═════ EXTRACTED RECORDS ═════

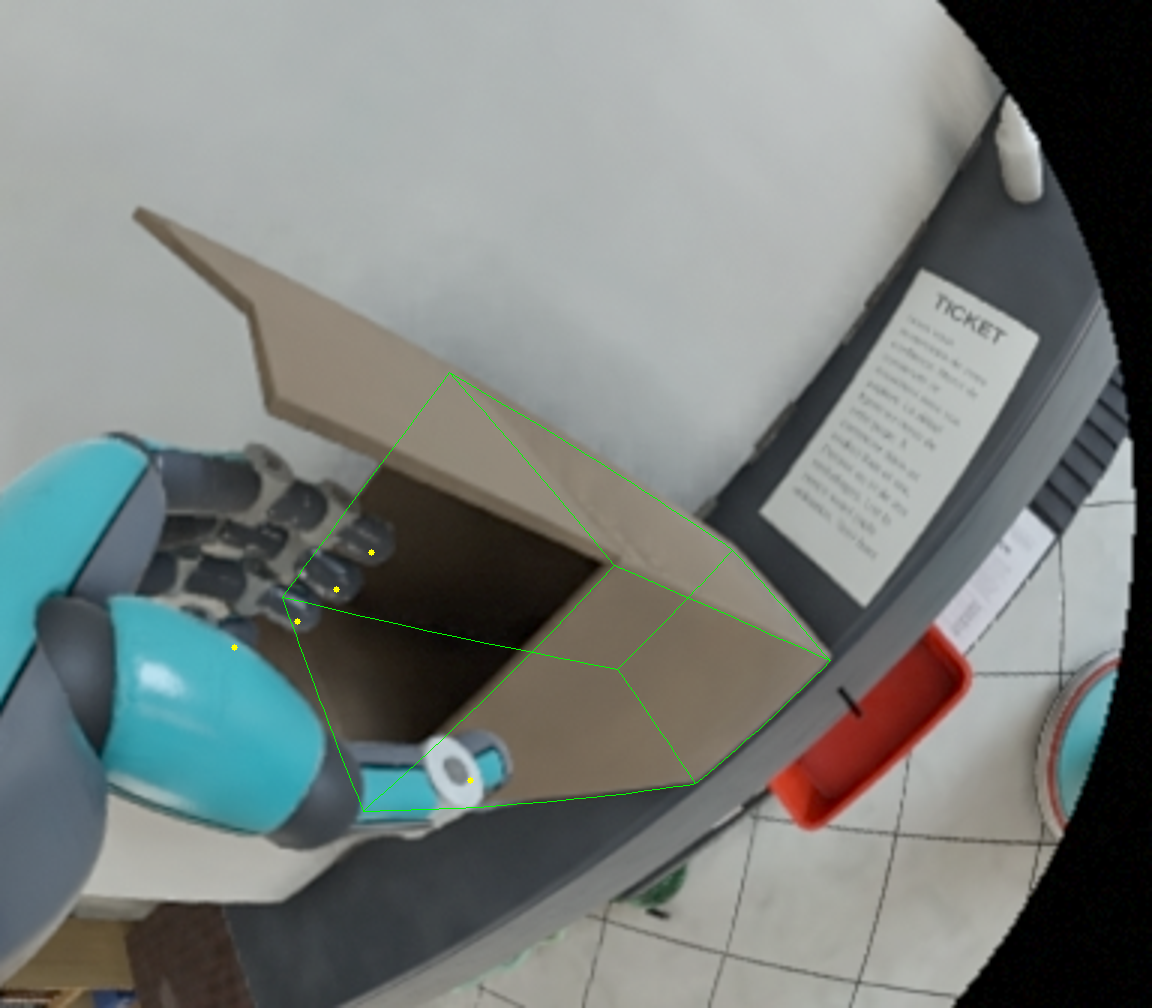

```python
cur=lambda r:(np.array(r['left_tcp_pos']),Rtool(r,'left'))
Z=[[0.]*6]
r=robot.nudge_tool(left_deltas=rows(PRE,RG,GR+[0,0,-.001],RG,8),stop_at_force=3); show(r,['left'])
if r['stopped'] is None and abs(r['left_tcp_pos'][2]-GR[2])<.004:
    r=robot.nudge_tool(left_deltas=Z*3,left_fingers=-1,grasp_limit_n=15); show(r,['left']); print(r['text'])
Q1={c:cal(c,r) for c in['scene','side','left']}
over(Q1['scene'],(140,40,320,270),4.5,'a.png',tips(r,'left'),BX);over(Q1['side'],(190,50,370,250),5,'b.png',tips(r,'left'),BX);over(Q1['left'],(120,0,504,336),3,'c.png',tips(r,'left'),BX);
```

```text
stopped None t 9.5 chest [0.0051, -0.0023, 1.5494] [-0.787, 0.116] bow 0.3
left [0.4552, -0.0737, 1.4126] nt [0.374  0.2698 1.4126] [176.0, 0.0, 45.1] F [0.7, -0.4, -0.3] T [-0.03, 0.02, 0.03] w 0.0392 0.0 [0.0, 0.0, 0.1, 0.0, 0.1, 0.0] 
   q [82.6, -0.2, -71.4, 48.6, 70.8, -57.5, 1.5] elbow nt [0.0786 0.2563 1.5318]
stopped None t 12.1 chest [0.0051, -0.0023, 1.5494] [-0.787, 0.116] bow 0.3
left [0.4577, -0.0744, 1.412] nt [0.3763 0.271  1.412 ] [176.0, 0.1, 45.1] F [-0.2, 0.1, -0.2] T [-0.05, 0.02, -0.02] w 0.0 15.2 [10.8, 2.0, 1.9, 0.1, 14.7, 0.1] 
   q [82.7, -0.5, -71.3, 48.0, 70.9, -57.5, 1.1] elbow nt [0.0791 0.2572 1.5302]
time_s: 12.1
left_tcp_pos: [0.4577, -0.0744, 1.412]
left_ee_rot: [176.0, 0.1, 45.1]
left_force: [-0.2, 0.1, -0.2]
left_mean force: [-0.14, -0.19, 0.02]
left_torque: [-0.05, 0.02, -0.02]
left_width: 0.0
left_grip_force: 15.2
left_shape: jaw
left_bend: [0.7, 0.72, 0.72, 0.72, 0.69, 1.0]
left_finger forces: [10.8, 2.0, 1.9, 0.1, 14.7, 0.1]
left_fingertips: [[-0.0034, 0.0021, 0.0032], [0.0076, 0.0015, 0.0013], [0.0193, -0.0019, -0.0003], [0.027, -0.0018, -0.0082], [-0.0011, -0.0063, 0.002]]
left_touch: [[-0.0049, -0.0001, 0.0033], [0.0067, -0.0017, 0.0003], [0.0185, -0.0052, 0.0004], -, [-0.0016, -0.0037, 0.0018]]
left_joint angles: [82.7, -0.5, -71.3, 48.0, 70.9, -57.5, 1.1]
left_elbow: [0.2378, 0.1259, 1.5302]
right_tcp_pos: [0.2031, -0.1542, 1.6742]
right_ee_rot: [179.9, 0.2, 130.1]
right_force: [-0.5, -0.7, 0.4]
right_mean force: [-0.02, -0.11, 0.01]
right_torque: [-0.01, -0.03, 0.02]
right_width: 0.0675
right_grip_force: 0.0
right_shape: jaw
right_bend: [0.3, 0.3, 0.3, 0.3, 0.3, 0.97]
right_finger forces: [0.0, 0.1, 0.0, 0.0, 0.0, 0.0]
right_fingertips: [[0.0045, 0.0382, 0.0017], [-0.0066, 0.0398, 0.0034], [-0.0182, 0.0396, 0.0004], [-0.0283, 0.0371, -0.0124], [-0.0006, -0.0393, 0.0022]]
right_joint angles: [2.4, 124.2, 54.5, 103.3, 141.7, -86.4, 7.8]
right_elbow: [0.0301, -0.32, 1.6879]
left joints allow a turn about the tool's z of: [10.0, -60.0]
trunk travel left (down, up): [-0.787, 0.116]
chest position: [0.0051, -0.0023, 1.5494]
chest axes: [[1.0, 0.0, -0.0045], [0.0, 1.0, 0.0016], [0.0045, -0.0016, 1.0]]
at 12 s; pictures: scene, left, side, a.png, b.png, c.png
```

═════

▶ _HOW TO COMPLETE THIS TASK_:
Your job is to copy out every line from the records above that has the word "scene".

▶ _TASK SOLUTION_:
Q1={c:cal(c,r) for c in['scene','side','left']}
over(Q1['scene'],(140,40,320,270),4.5,'a.png',tips(r,'left'),BX);over(Q1['side'],(190,50,370,250),5,'b.png',tips(r,'left'),BX);over(Q1['left'],(120,0,504,336),3,'c.png',tips(r,'left'),BX);
at 12 s; pictures: scene, left, side, a.png, b.png, c.png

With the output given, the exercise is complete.